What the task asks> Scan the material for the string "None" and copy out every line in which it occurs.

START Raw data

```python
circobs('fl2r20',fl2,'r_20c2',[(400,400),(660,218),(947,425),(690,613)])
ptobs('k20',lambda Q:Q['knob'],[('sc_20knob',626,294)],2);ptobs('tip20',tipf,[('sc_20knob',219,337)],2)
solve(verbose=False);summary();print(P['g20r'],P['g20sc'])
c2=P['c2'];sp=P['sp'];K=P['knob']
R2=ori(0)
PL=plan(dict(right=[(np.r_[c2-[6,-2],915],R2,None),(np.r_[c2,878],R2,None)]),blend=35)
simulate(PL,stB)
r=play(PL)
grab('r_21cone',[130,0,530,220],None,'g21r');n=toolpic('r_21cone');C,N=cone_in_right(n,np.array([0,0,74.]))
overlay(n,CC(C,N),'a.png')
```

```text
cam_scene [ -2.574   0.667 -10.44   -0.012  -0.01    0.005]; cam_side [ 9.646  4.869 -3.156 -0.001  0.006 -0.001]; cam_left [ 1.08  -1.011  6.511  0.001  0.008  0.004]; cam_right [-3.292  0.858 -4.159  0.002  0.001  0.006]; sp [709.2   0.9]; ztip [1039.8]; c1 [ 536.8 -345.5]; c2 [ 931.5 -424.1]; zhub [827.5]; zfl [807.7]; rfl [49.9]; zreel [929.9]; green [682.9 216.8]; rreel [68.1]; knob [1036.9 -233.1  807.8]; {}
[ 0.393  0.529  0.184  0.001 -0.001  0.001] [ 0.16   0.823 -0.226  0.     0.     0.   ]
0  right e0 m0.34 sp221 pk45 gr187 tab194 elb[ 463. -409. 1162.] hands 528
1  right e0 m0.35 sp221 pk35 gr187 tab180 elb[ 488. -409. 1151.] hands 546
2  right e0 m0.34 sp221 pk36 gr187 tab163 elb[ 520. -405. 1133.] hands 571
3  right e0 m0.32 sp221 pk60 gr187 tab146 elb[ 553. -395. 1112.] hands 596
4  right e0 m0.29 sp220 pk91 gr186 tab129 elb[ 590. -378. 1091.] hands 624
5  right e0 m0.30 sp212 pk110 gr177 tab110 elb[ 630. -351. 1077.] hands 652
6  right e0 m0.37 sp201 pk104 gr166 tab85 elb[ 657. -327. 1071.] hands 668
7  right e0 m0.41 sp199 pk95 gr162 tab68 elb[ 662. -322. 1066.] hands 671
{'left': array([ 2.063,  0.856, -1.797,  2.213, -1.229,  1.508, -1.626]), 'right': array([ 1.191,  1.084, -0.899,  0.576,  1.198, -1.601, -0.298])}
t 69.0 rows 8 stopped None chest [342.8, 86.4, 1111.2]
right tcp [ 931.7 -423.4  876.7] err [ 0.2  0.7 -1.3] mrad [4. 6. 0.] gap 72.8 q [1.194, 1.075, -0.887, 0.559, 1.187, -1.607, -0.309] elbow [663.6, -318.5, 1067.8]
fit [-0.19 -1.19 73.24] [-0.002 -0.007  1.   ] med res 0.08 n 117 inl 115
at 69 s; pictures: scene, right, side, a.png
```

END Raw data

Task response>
PL=plan(dict(right=[(np.r_[c2-[6,-2],915],R2,None),(np.r_[c2,878],R2,None)]),blend=35)
grab('r_21cone',[130,0,530,220],None,'g21r');n=toolpic('r_21cone');C,N=cone_in_right(n,np.array([0,0,74.]))
t 69.0 rows 8 stopped None chest [342.8, 86.4, 1111.2]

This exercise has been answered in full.